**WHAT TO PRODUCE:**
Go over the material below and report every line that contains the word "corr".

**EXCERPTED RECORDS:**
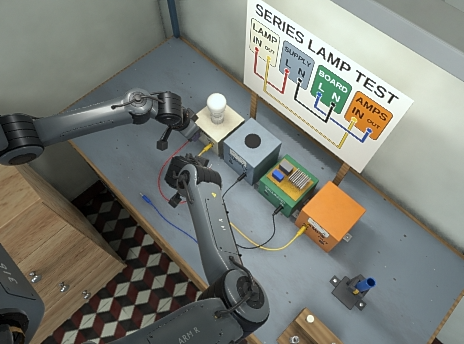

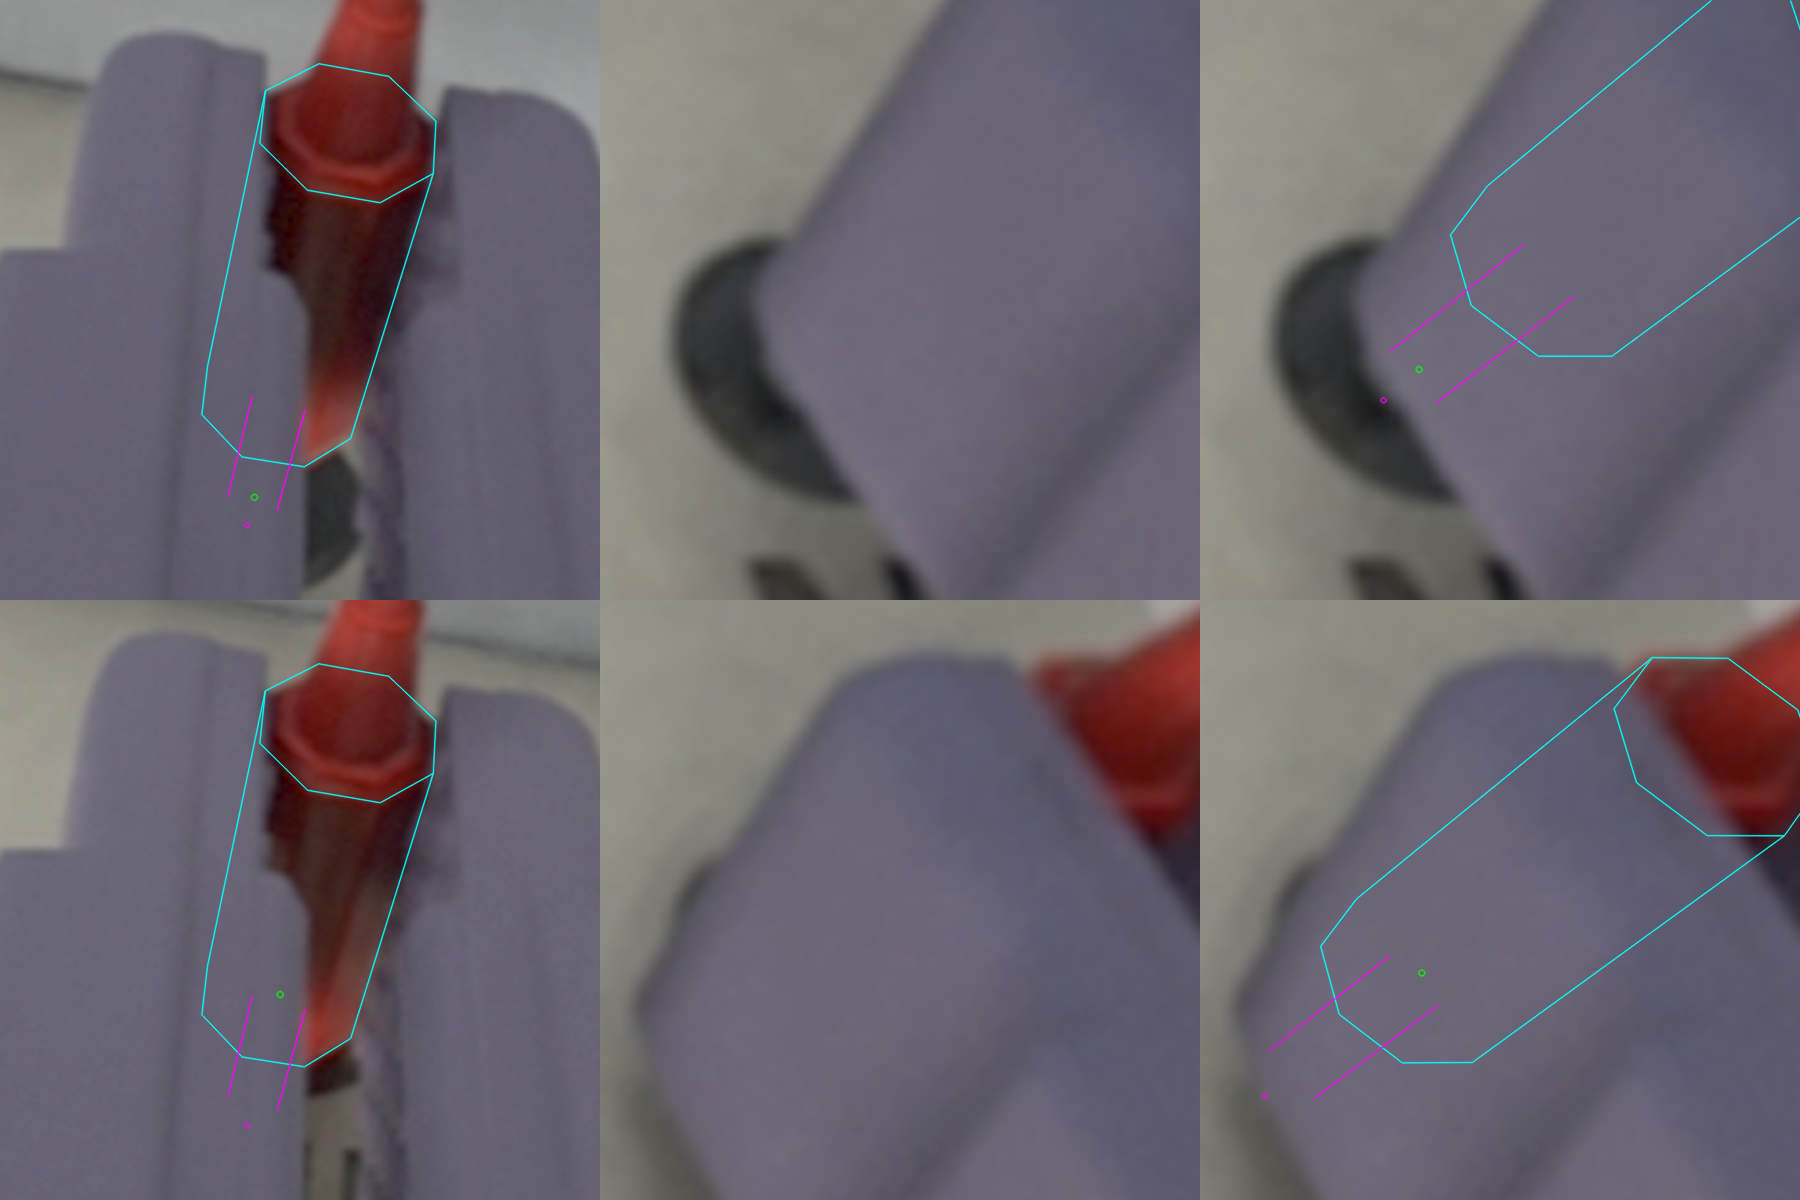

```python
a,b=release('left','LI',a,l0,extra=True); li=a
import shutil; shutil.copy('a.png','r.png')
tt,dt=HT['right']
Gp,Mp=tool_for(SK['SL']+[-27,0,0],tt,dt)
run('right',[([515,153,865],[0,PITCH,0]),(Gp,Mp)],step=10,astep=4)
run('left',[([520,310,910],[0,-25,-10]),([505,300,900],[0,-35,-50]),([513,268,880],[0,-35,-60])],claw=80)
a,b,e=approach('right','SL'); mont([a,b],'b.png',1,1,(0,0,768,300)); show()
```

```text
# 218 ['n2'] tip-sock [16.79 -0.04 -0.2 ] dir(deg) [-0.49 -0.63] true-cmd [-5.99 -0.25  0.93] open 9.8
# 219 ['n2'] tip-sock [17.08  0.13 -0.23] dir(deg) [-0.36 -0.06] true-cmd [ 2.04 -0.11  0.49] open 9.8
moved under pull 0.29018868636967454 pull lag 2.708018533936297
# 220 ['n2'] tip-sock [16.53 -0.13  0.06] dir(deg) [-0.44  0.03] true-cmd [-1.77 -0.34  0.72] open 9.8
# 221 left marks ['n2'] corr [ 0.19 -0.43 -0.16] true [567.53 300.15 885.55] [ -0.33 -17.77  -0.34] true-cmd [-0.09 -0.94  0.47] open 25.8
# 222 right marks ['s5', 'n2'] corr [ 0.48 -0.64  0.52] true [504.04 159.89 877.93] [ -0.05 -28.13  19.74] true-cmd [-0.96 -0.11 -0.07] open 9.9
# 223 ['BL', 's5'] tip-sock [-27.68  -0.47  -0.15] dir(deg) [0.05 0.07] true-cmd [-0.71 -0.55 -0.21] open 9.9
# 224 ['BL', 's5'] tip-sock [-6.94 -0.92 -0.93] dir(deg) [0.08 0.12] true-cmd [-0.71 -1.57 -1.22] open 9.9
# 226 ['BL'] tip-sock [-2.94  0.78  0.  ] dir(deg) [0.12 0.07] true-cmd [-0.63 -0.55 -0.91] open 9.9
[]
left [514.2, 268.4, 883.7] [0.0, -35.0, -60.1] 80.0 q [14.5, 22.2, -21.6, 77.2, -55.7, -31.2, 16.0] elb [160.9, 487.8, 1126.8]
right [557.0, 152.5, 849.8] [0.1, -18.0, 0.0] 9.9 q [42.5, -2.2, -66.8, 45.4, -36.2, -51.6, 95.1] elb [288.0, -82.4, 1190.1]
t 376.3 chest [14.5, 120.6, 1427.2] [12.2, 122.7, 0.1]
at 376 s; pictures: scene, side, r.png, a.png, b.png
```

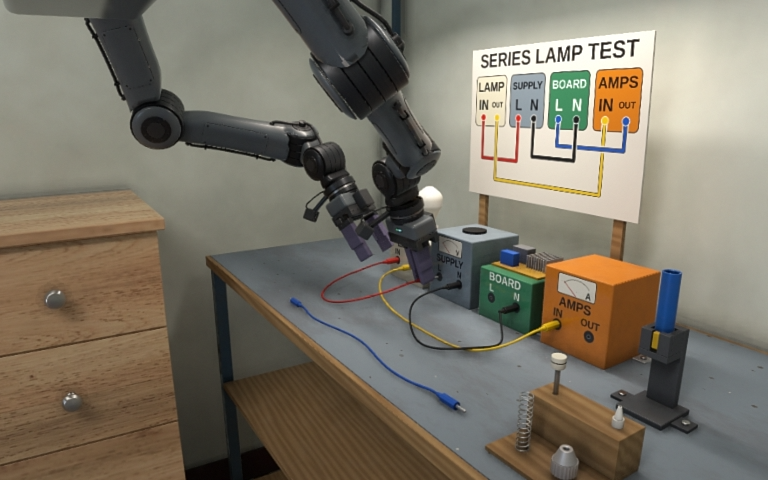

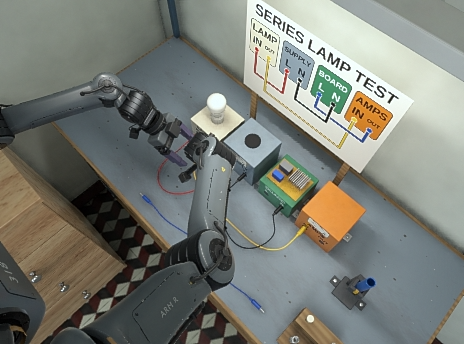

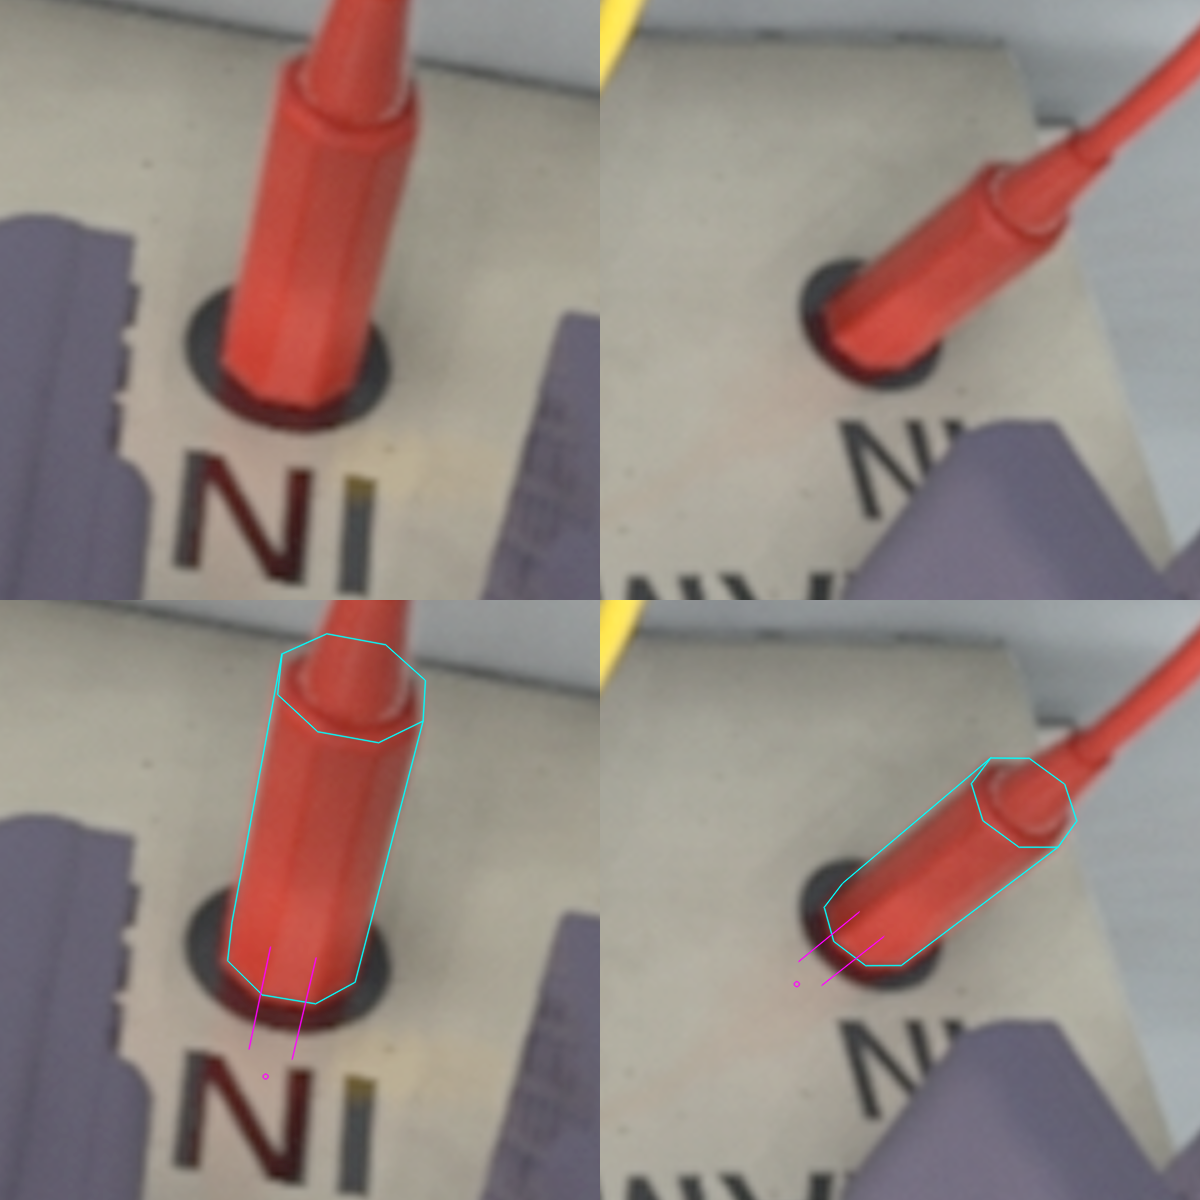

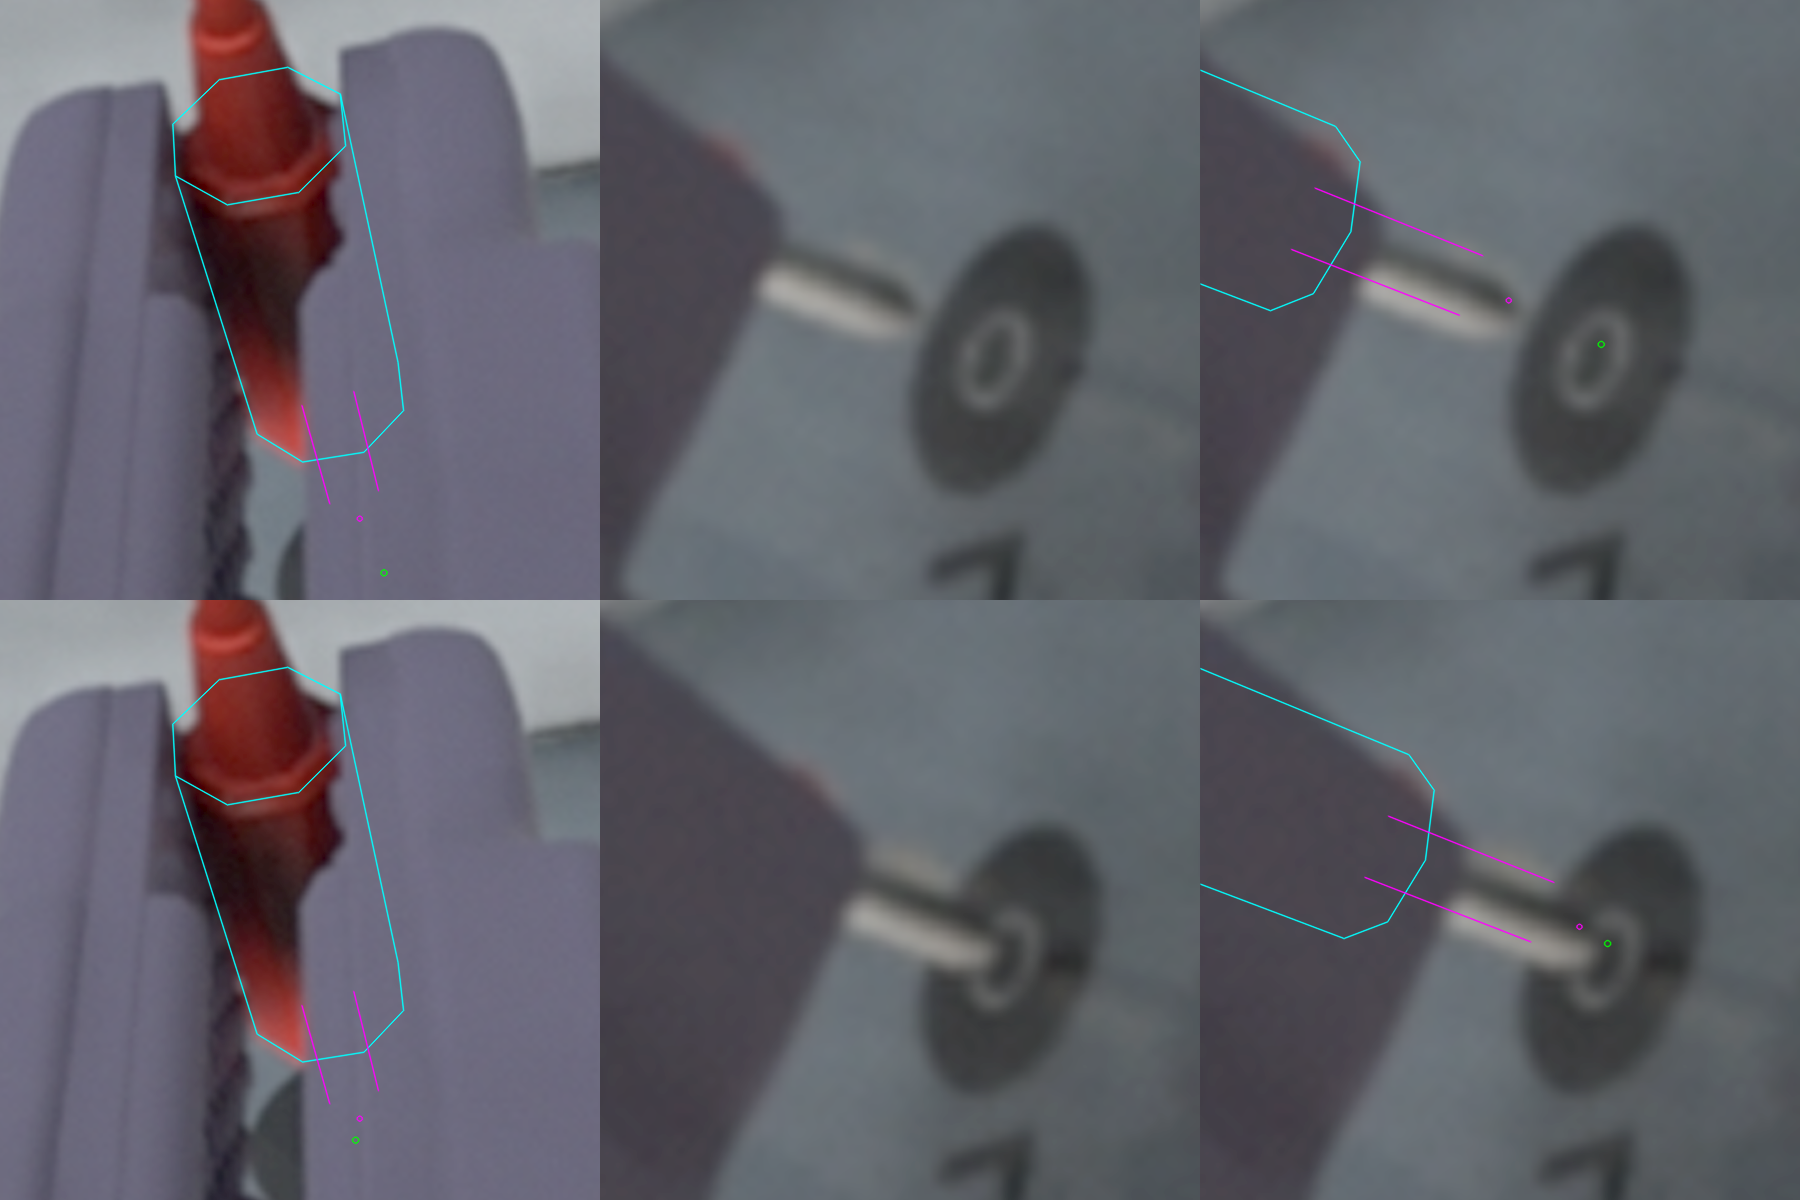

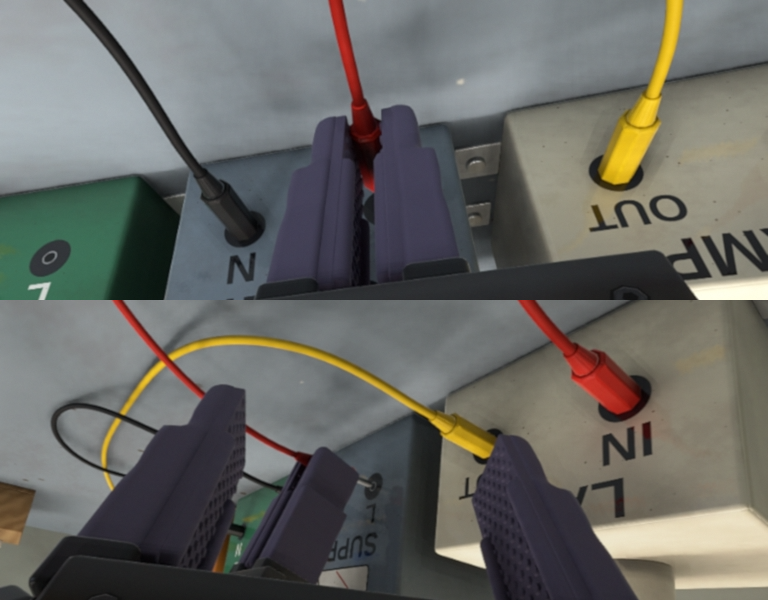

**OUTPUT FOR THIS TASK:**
# 221 left marks ['n2'] corr [ 0.19 -0.43 -0.16] true [567.53 300.15 885.55] [ -0.33 -17.77  -0.34] true-cmd [-0.09 -0.94  0.47] open 25.8
# 222 right marks ['s5', 'n2'] corr [ 0.48 -0.64  0.52] true [504.04 159.89 877.93] [ -0.05 -28.13  19.74] true-cmd [-0.96 -0.11 -0.07] open 9.9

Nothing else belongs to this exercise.